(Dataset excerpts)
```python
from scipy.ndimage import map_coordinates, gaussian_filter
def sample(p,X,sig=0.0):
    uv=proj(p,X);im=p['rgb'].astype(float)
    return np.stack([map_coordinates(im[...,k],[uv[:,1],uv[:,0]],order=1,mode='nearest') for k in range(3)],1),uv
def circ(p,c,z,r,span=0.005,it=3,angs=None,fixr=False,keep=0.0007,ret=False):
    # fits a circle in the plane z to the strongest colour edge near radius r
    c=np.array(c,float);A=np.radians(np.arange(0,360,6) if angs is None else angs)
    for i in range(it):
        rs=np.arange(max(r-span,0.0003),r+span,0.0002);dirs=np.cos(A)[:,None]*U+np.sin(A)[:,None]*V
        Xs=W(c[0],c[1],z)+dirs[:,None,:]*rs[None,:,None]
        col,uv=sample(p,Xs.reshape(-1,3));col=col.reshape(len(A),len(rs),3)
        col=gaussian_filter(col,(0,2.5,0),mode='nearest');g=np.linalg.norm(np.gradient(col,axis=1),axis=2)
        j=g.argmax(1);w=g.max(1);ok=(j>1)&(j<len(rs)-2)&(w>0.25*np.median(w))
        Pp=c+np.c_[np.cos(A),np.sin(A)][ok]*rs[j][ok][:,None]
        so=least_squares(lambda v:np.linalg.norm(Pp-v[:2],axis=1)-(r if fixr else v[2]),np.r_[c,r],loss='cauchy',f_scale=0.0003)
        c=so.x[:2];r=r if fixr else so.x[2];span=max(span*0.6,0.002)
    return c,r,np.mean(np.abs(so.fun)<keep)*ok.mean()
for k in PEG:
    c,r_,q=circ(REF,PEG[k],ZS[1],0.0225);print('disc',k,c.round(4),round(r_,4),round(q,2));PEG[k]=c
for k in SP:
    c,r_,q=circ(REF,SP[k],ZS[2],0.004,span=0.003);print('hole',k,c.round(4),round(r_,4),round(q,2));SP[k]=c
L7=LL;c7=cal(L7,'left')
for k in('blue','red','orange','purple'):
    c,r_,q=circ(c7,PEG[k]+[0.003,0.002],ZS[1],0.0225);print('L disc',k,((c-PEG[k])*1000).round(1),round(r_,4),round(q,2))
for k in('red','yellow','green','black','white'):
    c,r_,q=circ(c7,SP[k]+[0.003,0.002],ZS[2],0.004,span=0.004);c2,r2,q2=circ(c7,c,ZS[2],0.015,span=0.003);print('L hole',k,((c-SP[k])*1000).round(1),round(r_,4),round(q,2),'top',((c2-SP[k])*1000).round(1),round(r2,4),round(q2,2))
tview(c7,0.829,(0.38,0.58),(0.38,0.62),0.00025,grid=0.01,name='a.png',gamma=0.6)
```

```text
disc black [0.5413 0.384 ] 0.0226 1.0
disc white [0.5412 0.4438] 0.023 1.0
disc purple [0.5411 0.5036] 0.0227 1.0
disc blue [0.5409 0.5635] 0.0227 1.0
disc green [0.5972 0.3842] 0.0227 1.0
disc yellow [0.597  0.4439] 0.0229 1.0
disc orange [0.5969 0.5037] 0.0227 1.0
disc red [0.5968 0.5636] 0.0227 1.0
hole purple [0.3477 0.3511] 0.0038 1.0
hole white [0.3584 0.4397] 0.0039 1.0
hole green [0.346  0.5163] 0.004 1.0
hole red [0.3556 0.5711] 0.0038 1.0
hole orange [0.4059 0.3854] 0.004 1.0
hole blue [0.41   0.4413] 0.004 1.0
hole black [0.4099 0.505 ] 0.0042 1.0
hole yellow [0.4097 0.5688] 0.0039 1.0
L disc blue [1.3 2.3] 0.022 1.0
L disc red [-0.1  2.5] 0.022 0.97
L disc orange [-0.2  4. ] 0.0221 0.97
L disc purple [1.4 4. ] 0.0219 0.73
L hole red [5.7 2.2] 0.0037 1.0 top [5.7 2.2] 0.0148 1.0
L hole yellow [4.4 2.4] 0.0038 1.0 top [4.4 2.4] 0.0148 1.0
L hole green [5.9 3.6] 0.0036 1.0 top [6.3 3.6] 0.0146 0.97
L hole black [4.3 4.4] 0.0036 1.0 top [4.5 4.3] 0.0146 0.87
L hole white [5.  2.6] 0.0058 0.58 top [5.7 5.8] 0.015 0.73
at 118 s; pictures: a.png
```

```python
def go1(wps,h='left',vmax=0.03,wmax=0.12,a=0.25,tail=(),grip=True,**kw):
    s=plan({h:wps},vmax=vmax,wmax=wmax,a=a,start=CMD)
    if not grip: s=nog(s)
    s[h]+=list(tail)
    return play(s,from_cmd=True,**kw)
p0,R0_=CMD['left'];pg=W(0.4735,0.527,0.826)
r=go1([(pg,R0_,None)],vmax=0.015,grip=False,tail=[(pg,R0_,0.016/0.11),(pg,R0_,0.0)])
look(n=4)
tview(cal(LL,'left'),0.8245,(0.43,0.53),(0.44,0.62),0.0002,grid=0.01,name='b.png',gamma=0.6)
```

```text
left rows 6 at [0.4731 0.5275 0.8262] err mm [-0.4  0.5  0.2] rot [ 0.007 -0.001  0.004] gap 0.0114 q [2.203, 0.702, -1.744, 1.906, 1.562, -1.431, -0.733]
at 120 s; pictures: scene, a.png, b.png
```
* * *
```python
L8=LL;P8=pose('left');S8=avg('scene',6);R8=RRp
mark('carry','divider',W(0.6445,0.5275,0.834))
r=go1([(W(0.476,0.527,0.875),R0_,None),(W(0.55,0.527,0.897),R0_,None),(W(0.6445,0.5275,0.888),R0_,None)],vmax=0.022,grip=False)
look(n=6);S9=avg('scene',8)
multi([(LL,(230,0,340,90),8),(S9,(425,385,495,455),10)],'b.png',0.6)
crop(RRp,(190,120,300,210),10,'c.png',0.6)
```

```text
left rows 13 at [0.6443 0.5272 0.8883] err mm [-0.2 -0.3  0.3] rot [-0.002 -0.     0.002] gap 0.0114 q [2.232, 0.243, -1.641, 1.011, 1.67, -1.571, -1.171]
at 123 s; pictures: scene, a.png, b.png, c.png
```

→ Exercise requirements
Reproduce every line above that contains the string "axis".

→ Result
        col=gaussian_filter(col,(0,2.5,0),mode='nearest');g=np.linalg.norm(np.gradient(col,axis=1),axis=2)
        so=least_squares(lambda v:np.linalg.norm(Pp-v[:2],axis=1)-(r if fixr else v[2]),np.r_[c,r],loss='cauchy',f_scale=0.0003)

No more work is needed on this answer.